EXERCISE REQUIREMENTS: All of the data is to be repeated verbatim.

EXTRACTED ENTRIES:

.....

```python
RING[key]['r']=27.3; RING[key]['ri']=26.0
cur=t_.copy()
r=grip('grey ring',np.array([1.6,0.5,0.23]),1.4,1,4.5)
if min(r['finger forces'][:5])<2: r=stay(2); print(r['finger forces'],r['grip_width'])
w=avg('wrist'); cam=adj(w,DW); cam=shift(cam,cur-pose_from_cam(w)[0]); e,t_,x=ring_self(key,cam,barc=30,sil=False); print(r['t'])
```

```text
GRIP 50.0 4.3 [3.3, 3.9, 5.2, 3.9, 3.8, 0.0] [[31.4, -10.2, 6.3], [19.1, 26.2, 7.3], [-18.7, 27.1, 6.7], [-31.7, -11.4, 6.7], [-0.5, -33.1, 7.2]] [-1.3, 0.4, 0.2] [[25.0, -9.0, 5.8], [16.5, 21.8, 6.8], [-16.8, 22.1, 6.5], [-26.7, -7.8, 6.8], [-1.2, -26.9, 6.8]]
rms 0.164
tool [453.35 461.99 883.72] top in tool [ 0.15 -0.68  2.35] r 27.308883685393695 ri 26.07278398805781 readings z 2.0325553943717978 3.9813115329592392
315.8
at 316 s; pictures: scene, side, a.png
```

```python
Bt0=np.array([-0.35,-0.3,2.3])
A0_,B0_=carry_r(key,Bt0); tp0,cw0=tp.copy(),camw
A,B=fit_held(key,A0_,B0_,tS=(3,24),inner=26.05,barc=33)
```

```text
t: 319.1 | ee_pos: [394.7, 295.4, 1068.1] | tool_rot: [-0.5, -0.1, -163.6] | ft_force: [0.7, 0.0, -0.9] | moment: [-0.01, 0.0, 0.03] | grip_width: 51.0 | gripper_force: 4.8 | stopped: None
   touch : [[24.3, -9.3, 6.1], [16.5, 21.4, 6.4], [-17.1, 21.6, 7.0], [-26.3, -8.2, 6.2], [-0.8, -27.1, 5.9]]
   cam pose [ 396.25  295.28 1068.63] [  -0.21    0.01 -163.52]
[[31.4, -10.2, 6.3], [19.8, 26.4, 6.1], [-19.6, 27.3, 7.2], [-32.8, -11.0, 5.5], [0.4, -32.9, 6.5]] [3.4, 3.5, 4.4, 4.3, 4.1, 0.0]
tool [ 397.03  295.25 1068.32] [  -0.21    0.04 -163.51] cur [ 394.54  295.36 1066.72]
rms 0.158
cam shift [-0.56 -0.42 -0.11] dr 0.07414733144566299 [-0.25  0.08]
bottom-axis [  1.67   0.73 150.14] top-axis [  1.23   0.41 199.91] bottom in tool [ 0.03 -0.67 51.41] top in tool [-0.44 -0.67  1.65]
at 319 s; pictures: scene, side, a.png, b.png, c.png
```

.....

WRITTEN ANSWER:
```python
RING[key]['r']=27.3; RING[key]['ri']=26.0
cur=t_.copy()
r=grip('grey ring',np.array([1.6,0.5,0.23]),1.4,1,4.5)
if min(r['finger forces'][:5])<2: r=stay(2); print(r['finger forces'],r['grip_width'])
w=avg('wrist'); cam=adj(w,DW); cam=shift(cam,cur-pose_from_cam(w)[0]); e,t_,x=ring_self(key,cam,barc=30,sil=False); print(r['t'])
```

```text
GRIP 50.0 4.3 [3.3, 3.9, 5.2, 3.9, 3.8, 0.0] [[31.4, -10.2, 6.3], [19.1, 26.2, 7.3], [-18.7, 27.1, 6.7], [-31.7, -11.4, 6.7], [-0.5, -33.1, 7.2]] [-1.3, 0.4, 0.2] [[25.0, -9.0, 5.8], [16.5, 21.8, 6.8], [-16.8, 22.1, 6.5], [-26.7, -7.8, 6.8], [-1.2, -26.9, 6.8]]
rms 0.164
tool [453.35 461.99 883.72] top in tool [ 0.15 -0.68  2.35] r 27.308883685393695 ri 26.07278398805781 readings z 2.0325553943717978 3.9813115329592392
315.8
at 316 s; pictures: scene, side, a.png
```

```python
Bt0=np.array([-0.35,-0.3,2.3])
A0_,B0_=carry_r(key,Bt0); tp0,cw0=tp.copy(),camw
A,B=fit_held(key,A0_,B0_,tS=(3,24),inner=26.05,barc=33)
```

```text
t: 319.1 | ee_pos: [394.7, 295.4, 1068.1] | tool_rot: [-0.5, -0.1, -163.6] | ft_force: [0.7, 0.0, -0.9] | moment: [-0.01, 0.0, 0.03] | grip_width: 51.0 | gripper_force: 4.8 | stopped: None
   touch : [[24.3, -9.3, 6.1], [16.5, 21.4, 6.4], [-17.1, 21.6, 7.0], [-26.3, -8.2, 6.2], [-0.8, -27.1, 5.9]]
   cam pose [ 396.25  295.28 1068.63] [  -0.21    0.01 -163.52]
[[31.4, -10.2, 6.3], [19.8, 26.4, 6.1], [-19.6, 27.3, 7.2], [-32.8, -11.0, 5.5], [0.4, -32.9, 6.5]] [3.4, 3.5, 4.4, 4.3, 4.1, 0.0]
tool [ 397.03  295.25 1068.32] [  -0.21    0.04 -163.51] cur [ 394.54  295.36 1066.72]
rms 0.158
cam shift [-0.56 -0.42 -0.11] dr 0.07414733144566299 [-0.25  0.08]
bottom-axis [  1.67   0.73 150.14] top-axis [  1.23   0.41 199.91] bottom in tool [ 0.03 -0.67 51.41] top in tool [-0.44 -0.67  1.65]
at 319 s; pictures: scene, side, a.png, b.png, c.png
```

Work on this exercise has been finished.